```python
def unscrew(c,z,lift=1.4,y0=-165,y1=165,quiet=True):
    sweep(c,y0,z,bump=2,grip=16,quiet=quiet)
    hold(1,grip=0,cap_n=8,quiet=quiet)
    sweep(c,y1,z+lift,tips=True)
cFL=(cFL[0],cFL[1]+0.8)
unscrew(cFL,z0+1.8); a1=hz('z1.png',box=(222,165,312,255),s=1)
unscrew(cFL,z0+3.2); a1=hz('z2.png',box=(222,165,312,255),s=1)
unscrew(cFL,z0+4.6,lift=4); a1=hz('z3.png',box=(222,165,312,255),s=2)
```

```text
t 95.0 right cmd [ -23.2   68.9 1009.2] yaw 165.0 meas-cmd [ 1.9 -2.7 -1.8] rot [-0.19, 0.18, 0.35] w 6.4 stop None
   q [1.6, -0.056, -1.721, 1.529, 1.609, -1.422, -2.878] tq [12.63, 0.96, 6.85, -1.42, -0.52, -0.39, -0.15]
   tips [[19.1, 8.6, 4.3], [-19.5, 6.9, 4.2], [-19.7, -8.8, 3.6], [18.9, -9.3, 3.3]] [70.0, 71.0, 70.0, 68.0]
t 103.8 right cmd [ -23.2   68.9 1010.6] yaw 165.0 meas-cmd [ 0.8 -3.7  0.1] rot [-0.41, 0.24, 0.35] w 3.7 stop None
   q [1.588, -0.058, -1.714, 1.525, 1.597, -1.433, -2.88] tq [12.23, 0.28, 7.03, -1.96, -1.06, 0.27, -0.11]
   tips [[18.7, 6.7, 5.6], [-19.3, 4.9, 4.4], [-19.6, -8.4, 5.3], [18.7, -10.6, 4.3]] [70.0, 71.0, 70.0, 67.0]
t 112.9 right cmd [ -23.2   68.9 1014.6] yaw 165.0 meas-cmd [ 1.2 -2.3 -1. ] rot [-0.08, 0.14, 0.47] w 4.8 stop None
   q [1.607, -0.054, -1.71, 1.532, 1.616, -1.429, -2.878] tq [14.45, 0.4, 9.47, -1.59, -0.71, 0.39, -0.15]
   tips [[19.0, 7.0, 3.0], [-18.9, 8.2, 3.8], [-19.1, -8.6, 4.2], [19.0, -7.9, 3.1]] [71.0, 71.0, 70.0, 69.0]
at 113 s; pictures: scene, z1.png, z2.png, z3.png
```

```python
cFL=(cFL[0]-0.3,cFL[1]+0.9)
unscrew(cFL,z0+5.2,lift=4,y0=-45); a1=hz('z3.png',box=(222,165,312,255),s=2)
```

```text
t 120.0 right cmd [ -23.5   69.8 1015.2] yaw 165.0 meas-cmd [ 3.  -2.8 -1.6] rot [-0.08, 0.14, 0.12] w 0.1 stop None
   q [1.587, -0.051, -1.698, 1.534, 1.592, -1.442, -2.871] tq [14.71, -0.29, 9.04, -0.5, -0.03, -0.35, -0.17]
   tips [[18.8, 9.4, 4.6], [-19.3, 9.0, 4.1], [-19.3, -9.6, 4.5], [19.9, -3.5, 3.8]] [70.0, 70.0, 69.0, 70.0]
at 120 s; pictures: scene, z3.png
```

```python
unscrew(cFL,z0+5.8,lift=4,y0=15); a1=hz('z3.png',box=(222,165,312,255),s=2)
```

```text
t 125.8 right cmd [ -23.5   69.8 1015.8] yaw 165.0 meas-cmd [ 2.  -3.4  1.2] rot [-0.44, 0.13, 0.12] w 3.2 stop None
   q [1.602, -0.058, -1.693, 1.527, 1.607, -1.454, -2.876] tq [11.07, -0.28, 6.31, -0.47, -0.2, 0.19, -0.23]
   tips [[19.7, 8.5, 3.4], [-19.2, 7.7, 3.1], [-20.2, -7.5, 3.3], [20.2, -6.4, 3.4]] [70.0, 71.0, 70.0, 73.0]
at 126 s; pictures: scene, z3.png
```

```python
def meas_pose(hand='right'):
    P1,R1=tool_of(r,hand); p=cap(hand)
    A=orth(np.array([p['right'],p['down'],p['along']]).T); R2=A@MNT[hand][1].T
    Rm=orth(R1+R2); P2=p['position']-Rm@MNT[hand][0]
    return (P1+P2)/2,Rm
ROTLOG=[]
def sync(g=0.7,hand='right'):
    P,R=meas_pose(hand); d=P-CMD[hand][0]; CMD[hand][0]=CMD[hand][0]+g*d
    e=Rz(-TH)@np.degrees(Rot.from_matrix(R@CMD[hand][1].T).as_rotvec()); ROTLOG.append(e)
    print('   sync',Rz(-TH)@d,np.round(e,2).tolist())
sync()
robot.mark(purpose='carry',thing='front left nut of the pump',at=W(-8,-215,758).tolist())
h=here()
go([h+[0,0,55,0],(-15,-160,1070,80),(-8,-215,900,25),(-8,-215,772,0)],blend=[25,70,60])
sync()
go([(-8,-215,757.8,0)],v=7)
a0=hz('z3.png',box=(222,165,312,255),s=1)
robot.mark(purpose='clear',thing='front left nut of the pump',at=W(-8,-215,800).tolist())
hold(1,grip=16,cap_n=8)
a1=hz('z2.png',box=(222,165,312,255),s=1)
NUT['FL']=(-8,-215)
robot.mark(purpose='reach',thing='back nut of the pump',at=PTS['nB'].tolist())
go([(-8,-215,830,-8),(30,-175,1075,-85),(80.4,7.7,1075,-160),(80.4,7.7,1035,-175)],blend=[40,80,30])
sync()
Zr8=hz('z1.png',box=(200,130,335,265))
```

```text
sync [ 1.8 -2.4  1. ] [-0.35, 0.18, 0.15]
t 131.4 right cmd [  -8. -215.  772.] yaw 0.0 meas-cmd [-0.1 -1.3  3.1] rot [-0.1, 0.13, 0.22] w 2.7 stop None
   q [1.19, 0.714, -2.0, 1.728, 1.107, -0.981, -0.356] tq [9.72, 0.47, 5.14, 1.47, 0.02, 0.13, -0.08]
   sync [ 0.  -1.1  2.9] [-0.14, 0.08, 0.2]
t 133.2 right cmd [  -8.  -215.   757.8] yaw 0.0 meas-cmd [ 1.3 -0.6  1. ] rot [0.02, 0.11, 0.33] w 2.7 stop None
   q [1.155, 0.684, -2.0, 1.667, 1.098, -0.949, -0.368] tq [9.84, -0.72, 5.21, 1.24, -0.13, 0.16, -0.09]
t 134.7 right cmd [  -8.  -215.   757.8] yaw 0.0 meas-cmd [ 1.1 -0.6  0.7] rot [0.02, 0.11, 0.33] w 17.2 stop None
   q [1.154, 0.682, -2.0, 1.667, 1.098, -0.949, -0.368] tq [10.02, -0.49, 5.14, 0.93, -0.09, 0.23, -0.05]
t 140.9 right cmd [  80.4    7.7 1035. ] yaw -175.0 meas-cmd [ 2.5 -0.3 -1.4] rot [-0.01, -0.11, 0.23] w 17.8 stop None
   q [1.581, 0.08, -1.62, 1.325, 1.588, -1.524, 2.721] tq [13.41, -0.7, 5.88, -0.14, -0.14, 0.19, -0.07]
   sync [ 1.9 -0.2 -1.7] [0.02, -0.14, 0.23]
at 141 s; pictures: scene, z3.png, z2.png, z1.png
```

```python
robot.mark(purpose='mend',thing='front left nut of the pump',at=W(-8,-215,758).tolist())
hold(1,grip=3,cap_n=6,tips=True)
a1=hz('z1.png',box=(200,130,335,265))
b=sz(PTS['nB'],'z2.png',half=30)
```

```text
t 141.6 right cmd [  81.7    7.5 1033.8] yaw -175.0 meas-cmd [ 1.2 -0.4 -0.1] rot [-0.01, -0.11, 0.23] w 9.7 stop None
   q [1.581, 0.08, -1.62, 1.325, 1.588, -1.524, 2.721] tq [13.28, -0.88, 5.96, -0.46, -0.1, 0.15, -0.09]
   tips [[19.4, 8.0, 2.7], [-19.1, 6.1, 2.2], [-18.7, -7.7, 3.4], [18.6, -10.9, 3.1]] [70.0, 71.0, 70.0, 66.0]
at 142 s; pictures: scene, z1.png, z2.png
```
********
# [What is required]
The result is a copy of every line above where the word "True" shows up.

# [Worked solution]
def unscrew(c,z,lift=1.4,y0=-165,y1=165,quiet=True):
    sweep(c,y1,z+lift,tips=True)
hold(1,grip=3,cap_n=6,tips=True)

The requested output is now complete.